Chiba was governed by Keiichi Tsuruoka, an independent (elected with support of LDP and Kōmeitō), until May 1, 2009. He was arrested in April 2009 during a corruption investigation by the Tokyo Metropolitan Police. He was succeeded by Toshihito Kumagai of the DPJ, who won election in June 2009.
The current Mayor is Shunichi Kamiya, who was first elected in 2021. Mayor Kamiya was subsequently re-elected as mayor for a second term on 16 March 2025.

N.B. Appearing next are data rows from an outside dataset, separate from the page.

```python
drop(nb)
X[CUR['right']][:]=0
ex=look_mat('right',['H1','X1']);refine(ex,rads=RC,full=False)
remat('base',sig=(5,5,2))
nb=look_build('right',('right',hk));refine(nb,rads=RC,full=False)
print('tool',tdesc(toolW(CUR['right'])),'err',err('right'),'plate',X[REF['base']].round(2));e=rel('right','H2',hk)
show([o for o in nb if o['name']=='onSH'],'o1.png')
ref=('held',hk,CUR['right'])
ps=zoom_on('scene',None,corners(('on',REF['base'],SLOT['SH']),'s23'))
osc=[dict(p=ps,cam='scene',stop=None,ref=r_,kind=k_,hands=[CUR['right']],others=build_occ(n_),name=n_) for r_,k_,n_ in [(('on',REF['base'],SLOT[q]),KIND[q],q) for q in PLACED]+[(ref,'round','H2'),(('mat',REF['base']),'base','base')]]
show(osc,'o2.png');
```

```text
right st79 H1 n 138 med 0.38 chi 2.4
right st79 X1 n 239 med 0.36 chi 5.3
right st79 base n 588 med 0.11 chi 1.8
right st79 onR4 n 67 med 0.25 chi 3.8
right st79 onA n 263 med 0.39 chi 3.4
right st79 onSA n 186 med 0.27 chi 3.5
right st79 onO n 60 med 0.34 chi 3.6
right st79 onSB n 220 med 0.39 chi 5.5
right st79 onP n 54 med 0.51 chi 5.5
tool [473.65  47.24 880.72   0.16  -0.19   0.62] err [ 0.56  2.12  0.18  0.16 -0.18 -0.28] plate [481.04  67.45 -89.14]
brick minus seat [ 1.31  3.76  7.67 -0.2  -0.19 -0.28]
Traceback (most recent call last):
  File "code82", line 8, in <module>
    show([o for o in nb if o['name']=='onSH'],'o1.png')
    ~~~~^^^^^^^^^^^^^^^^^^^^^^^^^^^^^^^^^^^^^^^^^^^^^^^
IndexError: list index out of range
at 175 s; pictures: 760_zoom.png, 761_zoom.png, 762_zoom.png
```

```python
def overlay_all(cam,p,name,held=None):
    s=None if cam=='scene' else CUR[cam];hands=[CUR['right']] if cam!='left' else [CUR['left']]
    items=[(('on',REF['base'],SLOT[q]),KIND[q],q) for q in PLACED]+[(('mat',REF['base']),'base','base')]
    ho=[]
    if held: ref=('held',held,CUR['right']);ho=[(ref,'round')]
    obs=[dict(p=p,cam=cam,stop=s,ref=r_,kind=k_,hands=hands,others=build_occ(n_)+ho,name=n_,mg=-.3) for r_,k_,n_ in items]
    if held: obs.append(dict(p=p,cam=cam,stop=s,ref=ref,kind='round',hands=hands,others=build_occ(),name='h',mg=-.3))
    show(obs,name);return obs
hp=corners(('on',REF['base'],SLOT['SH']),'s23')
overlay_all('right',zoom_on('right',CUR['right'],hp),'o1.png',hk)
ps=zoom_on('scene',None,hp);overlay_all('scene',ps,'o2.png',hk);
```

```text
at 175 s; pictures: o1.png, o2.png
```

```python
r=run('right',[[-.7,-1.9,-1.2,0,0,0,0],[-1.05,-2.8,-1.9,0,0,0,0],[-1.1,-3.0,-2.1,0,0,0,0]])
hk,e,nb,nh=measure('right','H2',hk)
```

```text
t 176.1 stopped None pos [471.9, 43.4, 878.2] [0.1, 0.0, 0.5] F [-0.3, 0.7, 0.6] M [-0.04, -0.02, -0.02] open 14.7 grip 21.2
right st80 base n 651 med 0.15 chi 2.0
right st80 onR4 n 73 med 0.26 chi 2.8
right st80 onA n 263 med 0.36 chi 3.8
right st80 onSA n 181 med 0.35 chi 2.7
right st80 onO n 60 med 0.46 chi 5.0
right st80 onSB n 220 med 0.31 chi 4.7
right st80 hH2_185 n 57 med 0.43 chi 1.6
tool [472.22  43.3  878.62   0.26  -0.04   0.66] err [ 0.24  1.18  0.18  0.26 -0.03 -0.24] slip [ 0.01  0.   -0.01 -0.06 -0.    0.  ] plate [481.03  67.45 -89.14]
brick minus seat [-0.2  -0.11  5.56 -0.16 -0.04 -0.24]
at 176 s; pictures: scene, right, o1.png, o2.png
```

The city assembly has 54 elected members.

===Wards===

Chiba has six wards (ku):
- Chūō-ku – administrative center
- Hanamigawa-ku
- Inage-ku
- Midori-ku
- Mihama-ku
- Wakaba-ku

==Climate==
Chiba has a humid subtropical climate (Köppen climate classification Cfa) with hot summers and cool to mild winters. Precipitation is significant throughout the year, but is somewhat lower in winter.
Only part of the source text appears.